No hace falta decir que nadie ha ido a la cárcel por los programas de tortura de la CIA. Actualmente, el antiguo analista de la CIA John Kiriakou está cumpliendo 30 meses de prisión por revelar el nombre de un agente encubierto de la CIA mientras denunciaba las prácticas de tortura de la agencia. Desde su celda de la prisión, ha pedido la presencia de un fiscal para llevar a la justicia a los arquitectos del programa de torturas.
La vida en un mundo cobarde
El Estados Unidos posterior al 11-S no en un nuevo mundo valeroso, sino un mundo aterrorizado. Continuamente se nos recuerda los peligros conque nos enfrentamos y nos animan a creer que la tortura nos mantendrá a salvo. Evidentemente, los estadounidenses ya han visto lo suficiente –entre las revelaciones de hechos y las representaciones ficticias– como para acostumbrarse a la idea de que la tortura es el precio que hay que pagar por la seguridad. Ciertamente, las encuestas muestran que hoy los estadounidenses apoyan el empleo de la tortura más que en los momentos más críticos de la “guerra contra el terror”.
En estos días, “protección” y “seguridad” se han convertido en las principales preocupaciones nacionales. Es casi como si creyéramos que si se recogiera la suficiente información, si bastantes “tipos muy malos” son torturados para conseguir “inteligencia procesable”, nunca podrán matarnos. Hay una palabra que define a la persona cuya principal preocupación es su propia protección y que a partir de ello esta dispuesta a permitir que en su nombre se haga cualquier cosa en tanto la mantenga segura. Esa palabra es cobardía.

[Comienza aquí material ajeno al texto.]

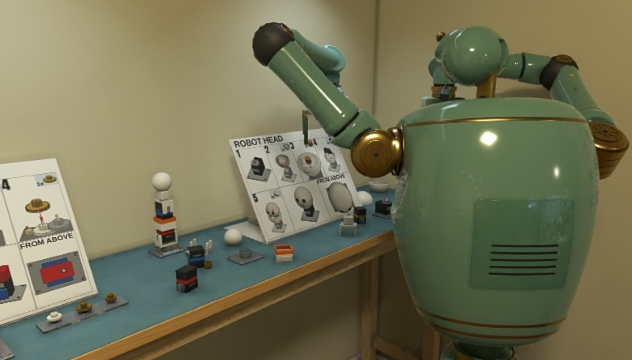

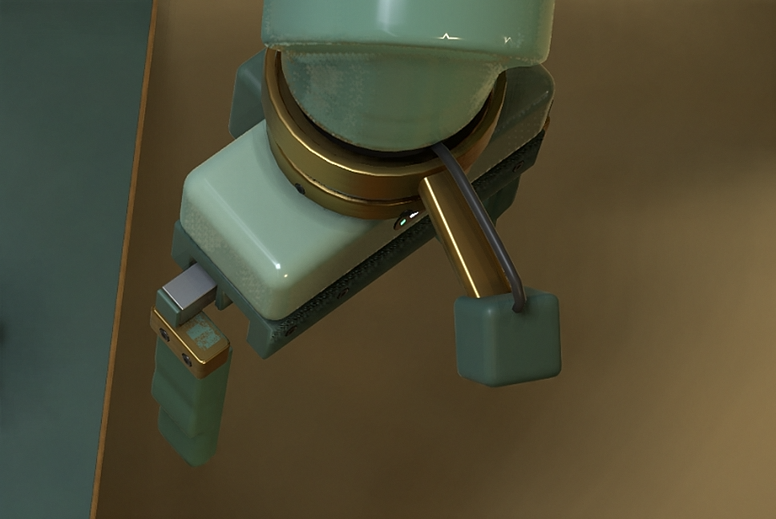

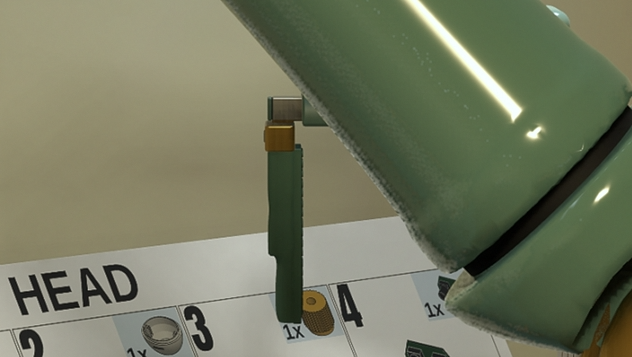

Si se mantiene esta terrorífica cosmovisión y si la infraestructura del sistema de tortura continúa intacta e impune, tornará a crecer la próxima era del miedo y la tortura volverá a hacerse presente.
Rebecca Gordon es la autora de Mainsteream Torture: Ethical Approaches in the Post-9/11 United States (Oxford University Press). Es profesora en el Departamento de Filosofía de la Universidad de San Francisco. También ha dedicado muchos años al trabajo en varios movimientos nacionales e internacionales por la paz y la justicia; es miembro del colectivo War Times/Tiempos de guerra. Es posible contactar con ella a través del sitio web Mainstream Torture.
Nota:
* “Submarino” (waterboarding, en el original en inglés) es cómo se llama en Argentina y Uruguay a la tortura que consiste en sumergir la cabeza de la víctima en una gran tina (o similar) llena de agua –normalmente sucia o muy sucia– hasta el borde de la asfixia. En España se llama “bañera”; seguramente, en cada país castellanohablante (casi todos en América latina) esta forma de tortura tiene un nombre diferente. (N. del T.)